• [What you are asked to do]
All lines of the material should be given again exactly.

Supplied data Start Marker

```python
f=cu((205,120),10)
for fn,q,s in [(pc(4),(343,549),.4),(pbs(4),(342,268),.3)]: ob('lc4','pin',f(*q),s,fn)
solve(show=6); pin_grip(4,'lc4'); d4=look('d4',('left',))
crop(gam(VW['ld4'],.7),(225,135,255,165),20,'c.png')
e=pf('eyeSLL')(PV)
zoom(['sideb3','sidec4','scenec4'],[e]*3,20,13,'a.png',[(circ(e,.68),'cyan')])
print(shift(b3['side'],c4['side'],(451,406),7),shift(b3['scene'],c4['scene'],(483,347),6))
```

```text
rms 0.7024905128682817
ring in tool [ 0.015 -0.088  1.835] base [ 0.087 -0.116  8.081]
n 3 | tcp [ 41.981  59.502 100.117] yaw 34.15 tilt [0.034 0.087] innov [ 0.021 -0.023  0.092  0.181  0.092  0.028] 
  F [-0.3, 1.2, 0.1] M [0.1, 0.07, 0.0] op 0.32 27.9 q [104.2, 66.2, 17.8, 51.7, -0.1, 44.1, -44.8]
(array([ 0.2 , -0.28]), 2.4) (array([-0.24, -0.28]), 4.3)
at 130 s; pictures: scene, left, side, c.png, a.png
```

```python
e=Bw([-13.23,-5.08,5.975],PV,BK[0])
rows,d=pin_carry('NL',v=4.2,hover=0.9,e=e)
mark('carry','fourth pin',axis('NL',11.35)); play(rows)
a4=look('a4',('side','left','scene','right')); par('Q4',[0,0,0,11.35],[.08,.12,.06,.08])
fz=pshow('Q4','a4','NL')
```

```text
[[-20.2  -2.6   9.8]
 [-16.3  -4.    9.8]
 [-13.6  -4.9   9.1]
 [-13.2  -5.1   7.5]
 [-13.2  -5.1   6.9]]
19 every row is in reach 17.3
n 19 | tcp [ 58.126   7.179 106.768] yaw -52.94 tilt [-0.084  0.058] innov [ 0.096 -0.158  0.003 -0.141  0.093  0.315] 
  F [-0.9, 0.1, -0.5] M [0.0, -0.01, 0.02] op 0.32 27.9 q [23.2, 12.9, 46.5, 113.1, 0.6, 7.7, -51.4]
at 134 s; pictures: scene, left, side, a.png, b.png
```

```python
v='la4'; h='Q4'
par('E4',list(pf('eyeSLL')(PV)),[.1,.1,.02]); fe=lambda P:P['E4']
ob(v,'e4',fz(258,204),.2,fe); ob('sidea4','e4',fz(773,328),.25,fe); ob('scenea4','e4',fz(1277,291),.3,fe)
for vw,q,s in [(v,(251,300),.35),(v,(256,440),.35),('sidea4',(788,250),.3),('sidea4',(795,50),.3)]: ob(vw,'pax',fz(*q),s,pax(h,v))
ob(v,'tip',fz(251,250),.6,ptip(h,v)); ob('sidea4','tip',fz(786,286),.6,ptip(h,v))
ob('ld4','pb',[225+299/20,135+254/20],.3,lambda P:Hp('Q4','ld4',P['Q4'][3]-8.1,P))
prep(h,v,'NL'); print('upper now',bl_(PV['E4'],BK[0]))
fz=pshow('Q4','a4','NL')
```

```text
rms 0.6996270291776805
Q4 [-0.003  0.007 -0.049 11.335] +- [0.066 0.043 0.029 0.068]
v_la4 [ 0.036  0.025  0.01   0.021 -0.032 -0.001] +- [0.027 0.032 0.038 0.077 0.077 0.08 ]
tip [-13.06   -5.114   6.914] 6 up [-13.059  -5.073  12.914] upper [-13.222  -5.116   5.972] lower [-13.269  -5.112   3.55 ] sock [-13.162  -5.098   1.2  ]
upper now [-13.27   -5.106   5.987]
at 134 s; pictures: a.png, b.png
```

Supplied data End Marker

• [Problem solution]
```python
f=cu((205,120),10)
for fn,q,s in [(pc(4),(343,549),.4),(pbs(4),(342,268),.3)]: ob('lc4','pin',f(*q),s,fn)
solve(show=6); pin_grip(4,'lc4'); d4=look('d4',('left',))
crop(gam(VW['ld4'],.7),(225,135,255,165),20,'c.png')
e=pf('eyeSLL')(PV)
zoom(['sideb3','sidec4','scenec4'],[e]*3,20,13,'a.png',[(circ(e,.68),'cyan')])
print(shift(b3['side'],c4['side'],(451,406),7),shift(b3['scene'],c4['scene'],(483,347),6))
```

```text
rms 0.7024905128682817
ring in tool [ 0.015 -0.088  1.835] base [ 0.087 -0.116  8.081]
n 3 | tcp [ 41.981  59.502 100.117] yaw 34.15 tilt [0.034 0.087] innov [ 0.021 -0.023  0.092  0.181  0.092  0.028] 
  F [-0.3, 1.2, 0.1] M [0.1, 0.07, 0.0] op 0.32 27.9 q [104.2, 66.2, 17.8, 51.7, -0.1, 44.1, -44.8]
(array([ 0.2 , -0.28]), 2.4) (array([-0.24, -0.28]), 4.3)
at 130 s; pictures: scene, left, side, c.png, a.png
```

```python
e=Bw([-13.23,-5.08,5.975],PV,BK[0])
rows,d=pin_carry('NL',v=4.2,hover=0.9,e=e)
mark('carry','fourth pin',axis('NL',11.35)); play(rows)
a4=look('a4',('side','left','scene','right')); par('Q4',[0,0,0,11.35],[.08,.12,.06,.08])
fz=pshow('Q4','a4','NL')
```

```text
[[-20.2  -2.6   9.8]
 [-16.3  -4.    9.8]
 [-13.6  -4.9   9.1]
 [-13.2  -5.1   7.5]
 [-13.2  -5.1   6.9]]
19 every row is in reach 17.3
n 19 | tcp [ 58.126   7.179 106.768] yaw -52.94 tilt [-0.084  0.058] innov [ 0.096 -0.158  0.003 -0.141  0.093  0.315] 
  F [-0.9, 0.1, -0.5] M [0.0, -0.01, 0.02] op 0.32 27.9 q [23.2, 12.9, 46.5, 113.1, 0.6, 7.7, -51.4]
at 134 s; pictures: scene, left, side, a.png, b.png
```

```python
v='la4'; h='Q4'
par('E4',list(pf('eyeSLL')(PV)),[.1,.1,.02]); fe=lambda P:P['E4']
ob(v,'e4',fz(258,204),.2,fe); ob('sidea4','e4',fz(773,328),.25,fe); ob('scenea4','e4',fz(1277,291),.3,fe)
for vw,q,s in [(v,(251,300),.35),(v,(256,440),.35),('sidea4',(788,250),.3),('sidea4',(795,50),.3)]: ob(vw,'pax',fz(*q),s,pax(h,v))
ob(v,'tip',fz(251,250),.6,ptip(h,v)); ob('sidea4','tip',fz(786,286),.6,ptip(h,v))
ob('ld4','pb',[225+299/20,135+254/20],.3,lambda P:Hp('Q4','ld4',P['Q4'][3]-8.1,P))
prep(h,v,'NL'); print('upper now',bl_(PV['E4'],BK[0]))
fz=pshow('Q4','a4','NL')
```

```text
rms 0.6996270291776805
Q4 [-0.003  0.007 -0.049 11.335] +- [0.066 0.043 0.029 0.068]
v_la4 [ 0.036  0.025  0.01   0.021 -0.032 -0.001] +- [0.027 0.032 0.038 0.077 0.077 0.08 ]
tip [-13.06   -5.114   6.914] 6 up [-13.059  -5.073  12.914] upper [-13.222  -5.116   5.972] lower [-13.269  -5.112   3.55 ] sock [-13.162  -5.098   1.2  ]
upper now [-13.27   -5.106   5.987]
at 134 s; pictures: a.png, b.png
```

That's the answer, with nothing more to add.